Single by The Osmonds

from the album The Osmond Brothers
- B-side: "Working Man's Blues"
- Released: March 1982
- Genre: Country
- Length: 3:00
- Label: Elektra Records 47438
- Songwriter(s): Diana Trask
- Producer(s): Rick Hall

The Osmonds singles chronology
| "Steppin' Out" (1979) | "I Think About Your Lovin'" (1982) | "It's Like Falling In Love (Over and Over)" (1982) |

= I Think About Your Lovin' =

"I Think About Your Lovin'" is a song written by Diana Trask and performed by The Osmond Brothers as the lead single of their 1982 self-titled album. It reached #17 on the Billboard country music chart in 1982.

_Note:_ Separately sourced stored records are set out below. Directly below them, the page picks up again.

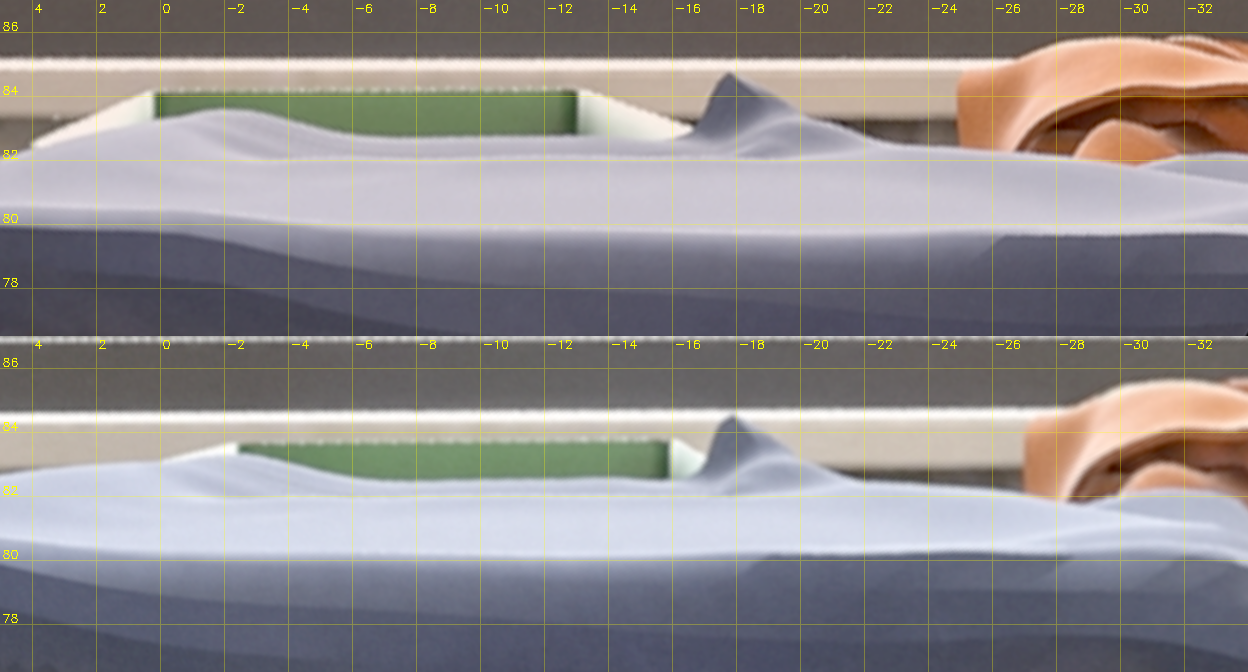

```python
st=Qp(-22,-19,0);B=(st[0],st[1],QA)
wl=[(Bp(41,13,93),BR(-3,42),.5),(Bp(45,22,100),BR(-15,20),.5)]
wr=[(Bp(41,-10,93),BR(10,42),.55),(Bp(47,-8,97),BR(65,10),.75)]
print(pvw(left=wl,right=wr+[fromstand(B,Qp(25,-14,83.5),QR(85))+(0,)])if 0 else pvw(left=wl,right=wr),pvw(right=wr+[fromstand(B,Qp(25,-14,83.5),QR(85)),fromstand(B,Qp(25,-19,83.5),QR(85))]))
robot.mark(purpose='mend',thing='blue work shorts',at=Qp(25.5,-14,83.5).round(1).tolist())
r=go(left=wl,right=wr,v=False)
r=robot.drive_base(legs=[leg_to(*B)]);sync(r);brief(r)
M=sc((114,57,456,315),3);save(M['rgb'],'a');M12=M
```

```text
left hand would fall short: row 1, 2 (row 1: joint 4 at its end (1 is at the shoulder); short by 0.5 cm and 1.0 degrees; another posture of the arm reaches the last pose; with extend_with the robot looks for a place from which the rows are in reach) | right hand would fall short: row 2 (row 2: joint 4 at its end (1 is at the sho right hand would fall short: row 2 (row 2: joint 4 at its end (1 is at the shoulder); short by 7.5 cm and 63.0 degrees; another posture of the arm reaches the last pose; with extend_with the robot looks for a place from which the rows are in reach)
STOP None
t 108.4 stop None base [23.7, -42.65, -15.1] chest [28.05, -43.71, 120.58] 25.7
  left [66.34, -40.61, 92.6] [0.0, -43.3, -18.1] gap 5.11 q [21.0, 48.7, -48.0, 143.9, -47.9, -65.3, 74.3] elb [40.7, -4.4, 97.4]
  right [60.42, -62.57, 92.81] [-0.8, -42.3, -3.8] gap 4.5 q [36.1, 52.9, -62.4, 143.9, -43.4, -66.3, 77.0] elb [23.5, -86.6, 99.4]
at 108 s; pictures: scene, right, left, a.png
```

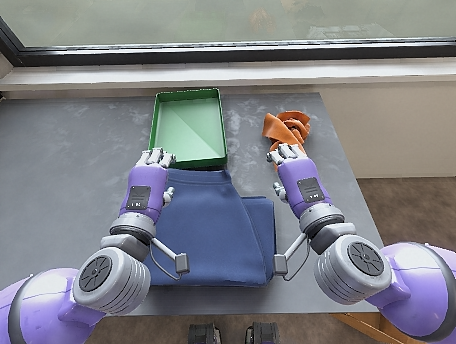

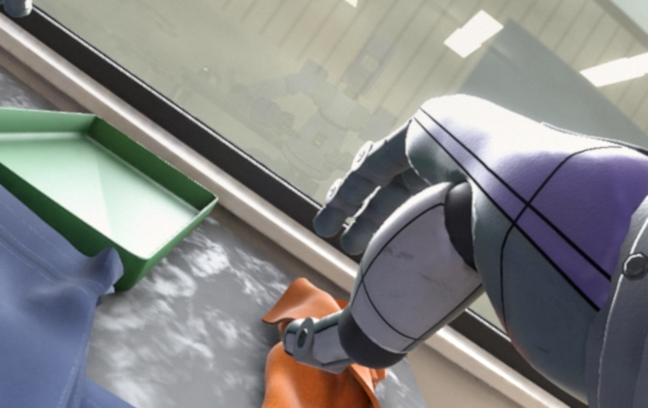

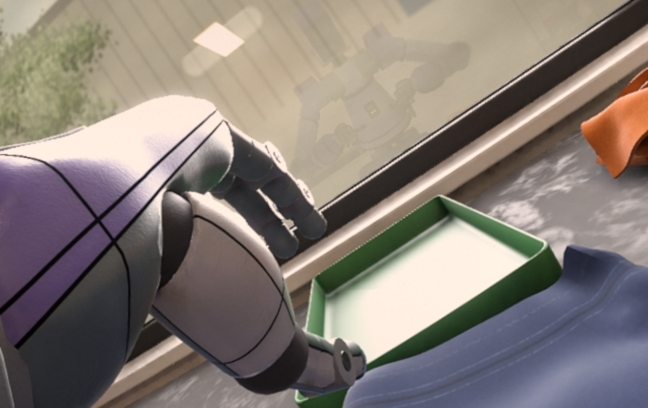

"I Think About Your Lovin'" marked the first and highest-charting country music single for the Osmonds, and the first song to be released since the departure of Donny Osmond from the group and its return to the original four-man lineup. The song was produced by Rick Hall, who returned to work with the band after he had produced their early pop work in 1970 and 1971. Though all four brothers were by this time adults, the song and its associated album were largely recorded under orders from their father George Osmond, who demanded the brothers continue recording music to cover debts the family incurred in the late 1970s and refused to declare bankruptcy despite many of the debts being incurred by unscrupulous business partners and not the family itself.